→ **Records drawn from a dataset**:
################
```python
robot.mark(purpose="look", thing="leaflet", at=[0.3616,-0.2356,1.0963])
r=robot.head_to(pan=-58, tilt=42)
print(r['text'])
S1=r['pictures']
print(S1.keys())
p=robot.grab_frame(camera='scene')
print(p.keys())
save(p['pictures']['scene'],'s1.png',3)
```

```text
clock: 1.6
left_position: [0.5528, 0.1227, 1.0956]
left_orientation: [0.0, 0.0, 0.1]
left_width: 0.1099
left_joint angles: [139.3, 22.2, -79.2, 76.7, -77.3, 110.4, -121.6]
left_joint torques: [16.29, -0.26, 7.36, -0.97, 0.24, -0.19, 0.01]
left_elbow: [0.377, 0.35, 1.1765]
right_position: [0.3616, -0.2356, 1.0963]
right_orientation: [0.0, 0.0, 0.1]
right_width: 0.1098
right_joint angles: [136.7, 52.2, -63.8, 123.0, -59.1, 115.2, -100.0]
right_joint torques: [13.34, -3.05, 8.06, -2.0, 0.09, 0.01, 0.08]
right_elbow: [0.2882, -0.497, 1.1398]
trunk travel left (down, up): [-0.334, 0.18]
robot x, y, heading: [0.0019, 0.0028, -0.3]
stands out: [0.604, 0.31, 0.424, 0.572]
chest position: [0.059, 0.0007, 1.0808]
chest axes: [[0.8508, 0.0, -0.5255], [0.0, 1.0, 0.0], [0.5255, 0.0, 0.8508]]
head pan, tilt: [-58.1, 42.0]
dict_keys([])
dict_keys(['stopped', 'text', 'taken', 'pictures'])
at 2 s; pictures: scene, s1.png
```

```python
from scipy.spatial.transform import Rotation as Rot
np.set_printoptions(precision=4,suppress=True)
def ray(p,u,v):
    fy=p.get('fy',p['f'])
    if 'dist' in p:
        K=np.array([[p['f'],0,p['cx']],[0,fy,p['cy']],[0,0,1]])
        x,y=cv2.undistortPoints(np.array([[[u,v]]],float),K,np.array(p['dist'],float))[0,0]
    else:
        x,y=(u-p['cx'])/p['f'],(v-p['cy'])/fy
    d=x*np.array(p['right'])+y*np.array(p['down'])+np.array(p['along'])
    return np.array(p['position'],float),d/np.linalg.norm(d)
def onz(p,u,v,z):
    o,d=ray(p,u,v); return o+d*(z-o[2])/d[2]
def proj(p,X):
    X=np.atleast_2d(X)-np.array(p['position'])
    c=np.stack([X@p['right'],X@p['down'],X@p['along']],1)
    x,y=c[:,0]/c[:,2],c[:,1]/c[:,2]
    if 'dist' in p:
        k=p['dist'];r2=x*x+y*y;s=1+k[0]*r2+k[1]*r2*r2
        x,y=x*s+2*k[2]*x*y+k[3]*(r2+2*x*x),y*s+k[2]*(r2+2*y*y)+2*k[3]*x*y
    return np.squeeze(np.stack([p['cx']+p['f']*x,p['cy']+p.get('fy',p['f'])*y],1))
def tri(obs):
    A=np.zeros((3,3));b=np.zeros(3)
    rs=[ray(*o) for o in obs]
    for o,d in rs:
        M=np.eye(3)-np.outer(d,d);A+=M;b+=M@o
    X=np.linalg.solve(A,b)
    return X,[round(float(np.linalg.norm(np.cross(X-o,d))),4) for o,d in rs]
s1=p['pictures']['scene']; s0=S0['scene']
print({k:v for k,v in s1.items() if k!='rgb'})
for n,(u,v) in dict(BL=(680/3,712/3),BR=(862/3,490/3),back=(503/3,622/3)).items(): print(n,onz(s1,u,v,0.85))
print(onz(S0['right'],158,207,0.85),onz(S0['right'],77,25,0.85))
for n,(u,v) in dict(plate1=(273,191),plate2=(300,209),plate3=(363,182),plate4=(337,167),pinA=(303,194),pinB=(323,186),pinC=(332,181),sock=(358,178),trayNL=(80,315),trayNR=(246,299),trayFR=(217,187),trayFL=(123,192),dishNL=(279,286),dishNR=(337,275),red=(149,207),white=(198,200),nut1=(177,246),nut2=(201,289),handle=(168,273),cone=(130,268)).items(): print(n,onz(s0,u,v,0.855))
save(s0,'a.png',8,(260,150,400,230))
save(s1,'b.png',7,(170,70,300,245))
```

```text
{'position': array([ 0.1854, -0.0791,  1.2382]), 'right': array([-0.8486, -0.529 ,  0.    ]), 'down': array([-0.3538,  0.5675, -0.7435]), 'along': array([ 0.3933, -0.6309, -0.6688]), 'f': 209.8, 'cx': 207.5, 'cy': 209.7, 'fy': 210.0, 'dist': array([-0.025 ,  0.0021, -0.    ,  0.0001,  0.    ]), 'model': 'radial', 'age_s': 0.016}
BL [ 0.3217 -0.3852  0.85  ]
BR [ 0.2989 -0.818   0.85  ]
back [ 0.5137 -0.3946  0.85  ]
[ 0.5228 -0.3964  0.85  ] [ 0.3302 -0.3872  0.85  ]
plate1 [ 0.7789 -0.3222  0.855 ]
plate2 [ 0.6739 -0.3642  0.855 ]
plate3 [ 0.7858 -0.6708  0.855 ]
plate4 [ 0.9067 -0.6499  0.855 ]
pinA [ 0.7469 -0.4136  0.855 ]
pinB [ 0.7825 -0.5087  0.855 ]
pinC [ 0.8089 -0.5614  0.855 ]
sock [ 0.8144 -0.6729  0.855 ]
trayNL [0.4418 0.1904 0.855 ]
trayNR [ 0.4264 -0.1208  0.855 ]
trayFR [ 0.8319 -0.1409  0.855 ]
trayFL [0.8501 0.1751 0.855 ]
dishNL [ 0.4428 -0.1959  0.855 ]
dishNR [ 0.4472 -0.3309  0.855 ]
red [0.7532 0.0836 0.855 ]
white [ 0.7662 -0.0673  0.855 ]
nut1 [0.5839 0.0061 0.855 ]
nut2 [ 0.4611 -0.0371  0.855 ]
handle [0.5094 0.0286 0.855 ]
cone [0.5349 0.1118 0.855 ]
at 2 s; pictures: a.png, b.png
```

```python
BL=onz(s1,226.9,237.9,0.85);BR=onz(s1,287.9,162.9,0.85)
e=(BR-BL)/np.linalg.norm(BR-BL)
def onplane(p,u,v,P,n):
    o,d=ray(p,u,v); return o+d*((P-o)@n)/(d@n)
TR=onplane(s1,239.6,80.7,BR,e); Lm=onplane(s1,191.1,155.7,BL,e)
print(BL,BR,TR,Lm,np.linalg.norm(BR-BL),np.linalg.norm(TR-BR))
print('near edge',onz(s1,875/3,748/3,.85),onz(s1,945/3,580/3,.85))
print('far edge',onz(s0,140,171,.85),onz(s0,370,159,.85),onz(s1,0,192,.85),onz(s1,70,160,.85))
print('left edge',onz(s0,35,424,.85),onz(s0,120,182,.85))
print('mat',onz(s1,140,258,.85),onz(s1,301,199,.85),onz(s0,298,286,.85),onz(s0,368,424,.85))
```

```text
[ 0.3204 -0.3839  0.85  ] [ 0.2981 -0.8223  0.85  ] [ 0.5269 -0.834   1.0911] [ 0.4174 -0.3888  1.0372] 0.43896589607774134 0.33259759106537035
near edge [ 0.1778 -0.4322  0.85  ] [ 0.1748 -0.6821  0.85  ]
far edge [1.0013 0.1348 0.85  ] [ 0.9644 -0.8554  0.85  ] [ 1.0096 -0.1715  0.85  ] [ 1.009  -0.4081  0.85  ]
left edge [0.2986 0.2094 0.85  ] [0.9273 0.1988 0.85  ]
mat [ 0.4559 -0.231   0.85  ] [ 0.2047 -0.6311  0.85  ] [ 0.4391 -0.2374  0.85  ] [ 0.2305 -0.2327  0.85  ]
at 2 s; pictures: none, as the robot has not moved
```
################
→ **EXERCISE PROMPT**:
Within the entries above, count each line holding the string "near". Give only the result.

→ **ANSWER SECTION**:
2